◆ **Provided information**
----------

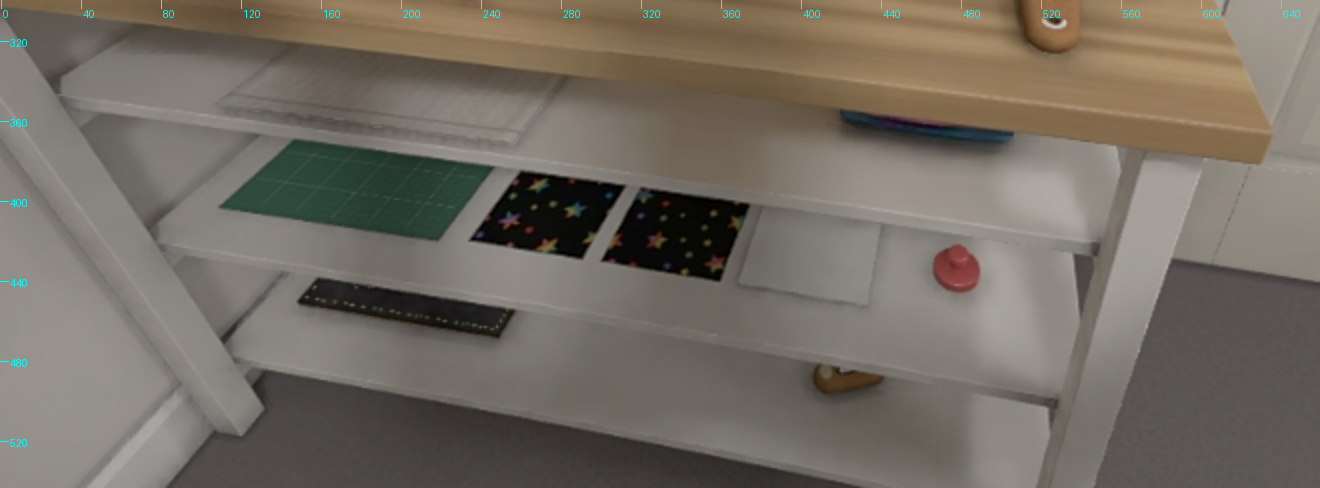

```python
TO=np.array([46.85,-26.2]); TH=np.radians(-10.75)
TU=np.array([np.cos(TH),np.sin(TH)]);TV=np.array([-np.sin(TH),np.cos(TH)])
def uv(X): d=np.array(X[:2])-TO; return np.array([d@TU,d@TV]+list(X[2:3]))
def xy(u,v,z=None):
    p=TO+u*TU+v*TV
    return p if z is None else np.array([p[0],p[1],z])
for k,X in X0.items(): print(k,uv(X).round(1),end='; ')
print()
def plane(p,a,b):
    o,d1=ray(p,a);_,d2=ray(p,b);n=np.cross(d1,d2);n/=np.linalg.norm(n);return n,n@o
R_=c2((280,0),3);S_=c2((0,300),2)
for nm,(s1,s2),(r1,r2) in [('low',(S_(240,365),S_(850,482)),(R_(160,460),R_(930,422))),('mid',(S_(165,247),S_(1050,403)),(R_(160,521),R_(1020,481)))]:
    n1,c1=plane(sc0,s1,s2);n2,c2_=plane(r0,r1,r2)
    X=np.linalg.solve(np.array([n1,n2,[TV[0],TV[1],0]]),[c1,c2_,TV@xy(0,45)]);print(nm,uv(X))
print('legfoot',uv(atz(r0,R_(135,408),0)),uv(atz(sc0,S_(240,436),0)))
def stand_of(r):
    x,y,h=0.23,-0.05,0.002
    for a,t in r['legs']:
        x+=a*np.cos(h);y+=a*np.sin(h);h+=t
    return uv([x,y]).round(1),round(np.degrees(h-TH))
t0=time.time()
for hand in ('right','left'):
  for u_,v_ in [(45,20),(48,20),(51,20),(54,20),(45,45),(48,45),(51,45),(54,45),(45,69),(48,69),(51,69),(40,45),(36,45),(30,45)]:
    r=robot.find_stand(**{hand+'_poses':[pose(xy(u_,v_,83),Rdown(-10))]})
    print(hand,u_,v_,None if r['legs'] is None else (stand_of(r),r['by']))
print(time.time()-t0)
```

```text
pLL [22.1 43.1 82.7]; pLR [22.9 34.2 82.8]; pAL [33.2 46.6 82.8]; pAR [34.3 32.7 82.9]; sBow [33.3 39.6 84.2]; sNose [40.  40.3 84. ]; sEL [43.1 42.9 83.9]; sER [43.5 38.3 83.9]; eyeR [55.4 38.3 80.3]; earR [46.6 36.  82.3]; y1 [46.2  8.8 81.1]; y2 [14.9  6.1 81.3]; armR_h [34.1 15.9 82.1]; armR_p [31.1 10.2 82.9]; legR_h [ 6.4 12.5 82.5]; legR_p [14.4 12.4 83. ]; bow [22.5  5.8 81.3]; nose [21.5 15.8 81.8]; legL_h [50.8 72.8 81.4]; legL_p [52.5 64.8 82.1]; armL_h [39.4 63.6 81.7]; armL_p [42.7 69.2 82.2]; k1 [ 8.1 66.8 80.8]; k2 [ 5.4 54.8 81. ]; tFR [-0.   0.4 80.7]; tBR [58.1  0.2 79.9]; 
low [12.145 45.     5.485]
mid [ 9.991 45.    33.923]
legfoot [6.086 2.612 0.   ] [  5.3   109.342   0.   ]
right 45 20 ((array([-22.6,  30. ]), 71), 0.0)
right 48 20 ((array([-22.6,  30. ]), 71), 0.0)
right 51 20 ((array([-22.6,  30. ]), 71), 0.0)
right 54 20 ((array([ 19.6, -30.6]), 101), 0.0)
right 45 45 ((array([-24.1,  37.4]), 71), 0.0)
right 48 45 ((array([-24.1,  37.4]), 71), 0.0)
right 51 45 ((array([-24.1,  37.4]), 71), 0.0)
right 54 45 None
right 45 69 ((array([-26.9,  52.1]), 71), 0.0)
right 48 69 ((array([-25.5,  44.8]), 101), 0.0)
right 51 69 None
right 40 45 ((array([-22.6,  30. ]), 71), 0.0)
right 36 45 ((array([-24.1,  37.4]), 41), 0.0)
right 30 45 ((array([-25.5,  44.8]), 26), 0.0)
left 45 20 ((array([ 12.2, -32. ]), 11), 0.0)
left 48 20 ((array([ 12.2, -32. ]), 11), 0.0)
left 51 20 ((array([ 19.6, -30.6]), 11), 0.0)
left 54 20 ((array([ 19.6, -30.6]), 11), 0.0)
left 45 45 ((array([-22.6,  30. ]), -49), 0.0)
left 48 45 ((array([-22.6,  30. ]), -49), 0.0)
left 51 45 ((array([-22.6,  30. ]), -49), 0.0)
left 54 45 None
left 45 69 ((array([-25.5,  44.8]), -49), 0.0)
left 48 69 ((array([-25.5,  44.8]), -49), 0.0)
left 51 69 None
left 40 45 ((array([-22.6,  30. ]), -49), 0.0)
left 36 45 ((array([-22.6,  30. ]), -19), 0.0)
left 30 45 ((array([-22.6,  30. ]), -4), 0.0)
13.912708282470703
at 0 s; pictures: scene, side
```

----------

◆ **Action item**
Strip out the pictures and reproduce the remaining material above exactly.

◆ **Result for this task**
```python
TO=np.array([46.85,-26.2]); TH=np.radians(-10.75)
TU=np.array([np.cos(TH),np.sin(TH)]);TV=np.array([-np.sin(TH),np.cos(TH)])
def uv(X): d=np.array(X[:2])-TO; return np.array([d@TU,d@TV]+list(X[2:3]))
def xy(u,v,z=None):
    p=TO+u*TU+v*TV
    return p if z is None else np.array([p[0],p[1],z])
for k,X in X0.items(): print(k,uv(X).round(1),end='; ')
print()
def plane(p,a,b):
    o,d1=ray(p,a);_,d2=ray(p,b);n=np.cross(d1,d2);n/=np.linalg.norm(n);return n,n@o
R_=c2((280,0),3);S_=c2((0,300),2)
for nm,(s1,s2),(r1,r2) in [('low',(S_(240,365),S_(850,482)),(R_(160,460),R_(930,422))),('mid',(S_(165,247),S_(1050,403)),(R_(160,521),R_(1020,481)))]:
    n1,c1=plane(sc0,s1,s2);n2,c2_=plane(r0,r1,r2)
    X=np.linalg.solve(np.array([n1,n2,[TV[0],TV[1],0]]),[c1,c2_,TV@xy(0,45)]);print(nm,uv(X))
print('legfoot',uv(atz(r0,R_(135,408),0)),uv(atz(sc0,S_(240,436),0)))
def stand_of(r):
    x,y,h=0.23,-0.05,0.002
    for a,t in r['legs']:
        x+=a*np.cos(h);y+=a*np.sin(h);h+=t
    return uv([x,y]).round(1),round(np.degrees(h-TH))
t0=time.time()
for hand in ('right','left'):
  for u_,v_ in [(45,20),(48,20),(51,20),(54,20),(45,45),(48,45),(51,45),(54,45),(45,69),(48,69),(51,69),(40,45),(36,45),(30,45)]:
    r=robot.find_stand(**{hand+'_poses':[pose(xy(u_,v_,83),Rdown(-10))]})
    print(hand,u_,v_,None if r['legs'] is None else (stand_of(r),r['by']))
print(time.time()-t0)
```

```text
pLL [22.1 43.1 82.7]; pLR [22.9 34.2 82.8]; pAL [33.2 46.6 82.8]; pAR [34.3 32.7 82.9]; sBow [33.3 39.6 84.2]; sNose [40.  40.3 84. ]; sEL [43.1 42.9 83.9]; sER [43.5 38.3 83.9]; eyeR [55.4 38.3 80.3]; earR [46.6 36.  82.3]; y1 [46.2  8.8 81.1]; y2 [14.9  6.1 81.3]; armR_h [34.1 15.9 82.1]; armR_p [31.1 10.2 82.9]; legR_h [ 6.4 12.5 82.5]; legR_p [14.4 12.4 83. ]; bow [22.5  5.8 81.3]; nose [21.5 15.8 81.8]; legL_h [50.8 72.8 81.4]; legL_p [52.5 64.8 82.1]; armL_h [39.4 63.6 81.7]; armL_p [42.7 69.2 82.2]; k1 [ 8.1 66.8 80.8]; k2 [ 5.4 54.8 81. ]; tFR [-0.   0.4 80.7]; tBR [58.1  0.2 79.9]; 
low [12.145 45.     5.485]
mid [ 9.991 45.    33.923]
legfoot [6.086 2.612 0.   ] [  5.3   109.342   0.   ]
right 45 20 ((array([-22.6,  30. ]), 71), 0.0)
right 48 20 ((array([-22.6,  30. ]), 71), 0.0)
right 51 20 ((array([-22.6,  30. ]), 71), 0.0)
right 54 20 ((array([ 19.6, -30.6]), 101), 0.0)
right 45 45 ((array([-24.1,  37.4]), 71), 0.0)
right 48 45 ((array([-24.1,  37.4]), 71), 0.0)
right 51 45 ((array([-24.1,  37.4]), 71), 0.0)
right 54 45 None
right 45 69 ((array([-26.9,  52.1]), 71), 0.0)
right 48 69 ((array([-25.5,  44.8]), 101), 0.0)
right 51 69 None
right 40 45 ((array([-22.6,  30. ]), 71), 0.0)
right 36 45 ((array([-24.1,  37.4]), 41), 0.0)
right 30 45 ((array([-25.5,  44.8]), 26), 0.0)
left 45 20 ((array([ 12.2, -32. ]), 11), 0.0)
left 48 20 ((array([ 12.2, -32. ]), 11), 0.0)
left 51 20 ((array([ 19.6, -30.6]), 11), 0.0)
left 54 20 ((array([ 19.6, -30.6]), 11), 0.0)
left 45 45 ((array([-22.6,  30. ]), -49), 0.0)
left 48 45 ((array([-22.6,  30. ]), -49), 0.0)
left 51 45 ((array([-22.6,  30. ]), -49), 0.0)
left 54 45 None
left 45 69 ((array([-25.5,  44.8]), -49), 0.0)
left 48 69 ((array([-25.5,  44.8]), -49), 0.0)
left 51 69 None
left 40 45 ((array([-22.6,  30. ]), -49), 0.0)
left 36 45 ((array([-22.6,  30. ]), -19), 0.0)
left 30 45 ((array([-22.6,  30. ]), -4), 0.0)
13.912708282470703
at 0 s; pictures: scene, side
```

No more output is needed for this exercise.